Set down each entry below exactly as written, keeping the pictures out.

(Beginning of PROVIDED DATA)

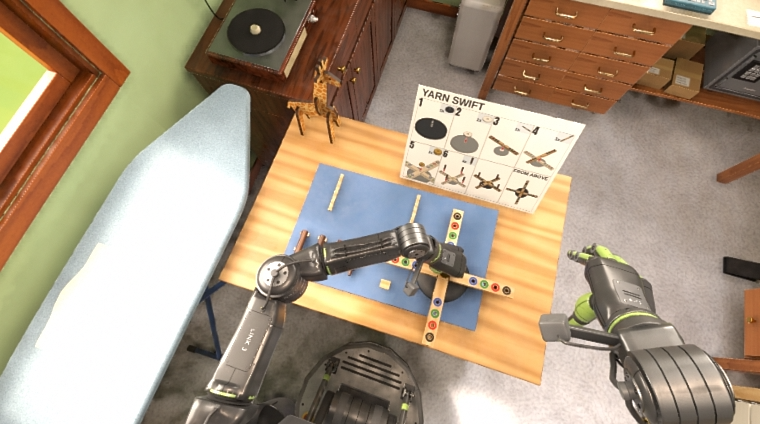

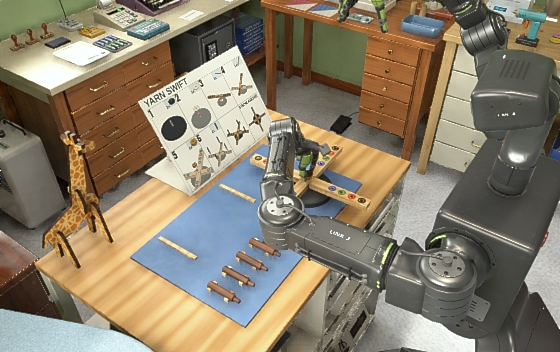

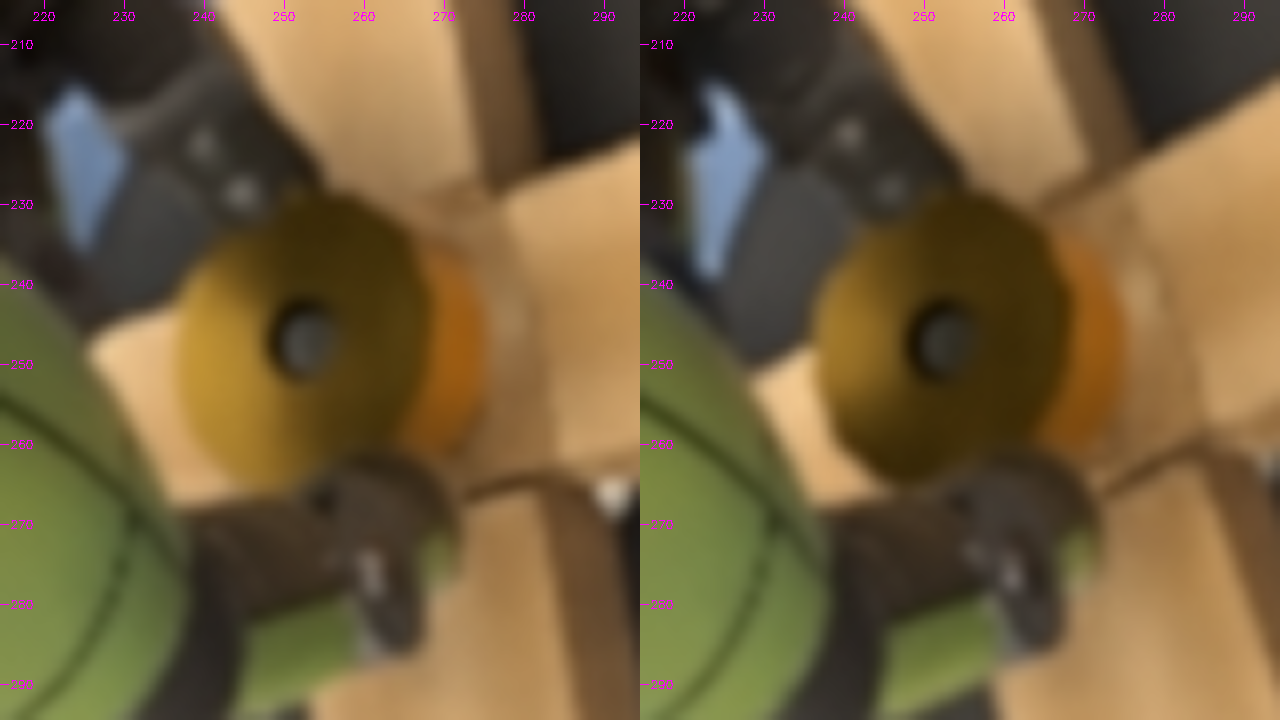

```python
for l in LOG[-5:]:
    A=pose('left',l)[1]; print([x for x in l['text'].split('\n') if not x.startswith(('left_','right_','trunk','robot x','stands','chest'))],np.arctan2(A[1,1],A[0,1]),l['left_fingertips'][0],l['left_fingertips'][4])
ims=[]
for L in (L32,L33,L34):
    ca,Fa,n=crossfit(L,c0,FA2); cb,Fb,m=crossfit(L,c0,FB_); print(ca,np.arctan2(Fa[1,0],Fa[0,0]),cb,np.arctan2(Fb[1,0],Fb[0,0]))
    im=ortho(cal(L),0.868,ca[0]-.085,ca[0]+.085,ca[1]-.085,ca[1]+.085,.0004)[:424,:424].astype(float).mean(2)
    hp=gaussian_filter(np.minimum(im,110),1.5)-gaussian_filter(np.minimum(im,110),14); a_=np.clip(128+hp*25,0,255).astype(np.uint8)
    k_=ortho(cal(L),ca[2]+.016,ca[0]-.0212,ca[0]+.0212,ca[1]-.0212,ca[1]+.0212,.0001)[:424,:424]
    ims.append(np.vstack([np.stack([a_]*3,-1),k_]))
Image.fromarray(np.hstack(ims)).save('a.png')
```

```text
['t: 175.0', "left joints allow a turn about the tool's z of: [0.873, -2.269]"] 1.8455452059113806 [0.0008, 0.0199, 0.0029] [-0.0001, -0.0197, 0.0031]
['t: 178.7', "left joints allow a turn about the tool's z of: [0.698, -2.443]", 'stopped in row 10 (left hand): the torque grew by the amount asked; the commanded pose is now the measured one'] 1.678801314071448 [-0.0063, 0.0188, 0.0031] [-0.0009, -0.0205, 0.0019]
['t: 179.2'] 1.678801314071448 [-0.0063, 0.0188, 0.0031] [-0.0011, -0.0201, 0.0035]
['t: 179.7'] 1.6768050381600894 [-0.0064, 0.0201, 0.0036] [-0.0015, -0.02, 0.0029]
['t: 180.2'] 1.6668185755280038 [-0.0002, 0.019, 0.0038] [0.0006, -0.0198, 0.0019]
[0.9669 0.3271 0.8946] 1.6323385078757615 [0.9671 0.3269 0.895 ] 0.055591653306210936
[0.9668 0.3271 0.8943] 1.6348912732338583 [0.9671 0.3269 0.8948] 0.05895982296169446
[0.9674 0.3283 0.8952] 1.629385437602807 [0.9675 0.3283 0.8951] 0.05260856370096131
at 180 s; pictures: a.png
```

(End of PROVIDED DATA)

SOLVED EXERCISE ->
```python
for l in LOG[-5:]:
    A=pose('left',l)[1]; print([x for x in l['text'].split('\n') if not x.startswith(('left_','right_','trunk','robot x','stands','chest'))],np.arctan2(A[1,1],A[0,1]),l['left_fingertips'][0],l['left_fingertips'][4])
ims=[]
for L in (L32,L33,L34):
    ca,Fa,n=crossfit(L,c0,FA2); cb,Fb,m=crossfit(L,c0,FB_); print(ca,np.arctan2(Fa[1,0],Fa[0,0]),cb,np.arctan2(Fb[1,0],Fb[0,0]))
    im=ortho(cal(L),0.868,ca[0]-.085,ca[0]+.085,ca[1]-.085,ca[1]+.085,.0004)[:424,:424].astype(float).mean(2)
    hp=gaussian_filter(np.minimum(im,110),1.5)-gaussian_filter(np.minimum(im,110),14); a_=np.clip(128+hp*25,0,255).astype(np.uint8)
    k_=ortho(cal(L),ca[2]+.016,ca[0]-.0212,ca[0]+.0212,ca[1]-.0212,ca[1]+.0212,.0001)[:424,:424]
    ims.append(np.vstack([np.stack([a_]*3,-1),k_]))
Image.fromarray(np.hstack(ims)).save('a.png')
```

```text
['t: 175.0', "left joints allow a turn about the tool's z of: [0.873, -2.269]"] 1.8455452059113806 [0.0008, 0.0199, 0.0029] [-0.0001, -0.0197, 0.0031]
['t: 178.7', "left joints allow a turn about the tool's z of: [0.698, -2.443]", 'stopped in row 10 (left hand): the torque grew by the amount asked; the commanded pose is now the measured one'] 1.678801314071448 [-0.0063, 0.0188, 0.0031] [-0.0009, -0.0205, 0.0019]
['t: 179.2'] 1.678801314071448 [-0.0063, 0.0188, 0.0031] [-0.0011, -0.0201, 0.0035]
['t: 179.7'] 1.6768050381600894 [-0.0064, 0.0201, 0.0036] [-0.0015, -0.02, 0.0029]
['t: 180.2'] 1.6668185755280038 [-0.0002, 0.019, 0.0038] [0.0006, -0.0198, 0.0019]
[0.9669 0.3271 0.8946] 1.6323385078757615 [0.9671 0.3269 0.895 ] 0.055591653306210936
[0.9668 0.3271 0.8943] 1.6348912732338583 [0.9671 0.3269 0.8948] 0.05895982296169446
[0.9674 0.3283 0.8952] 1.629385437602807 [0.9675 0.3283 0.8951] 0.05260856370096131
at 180 s; pictures: a.png
```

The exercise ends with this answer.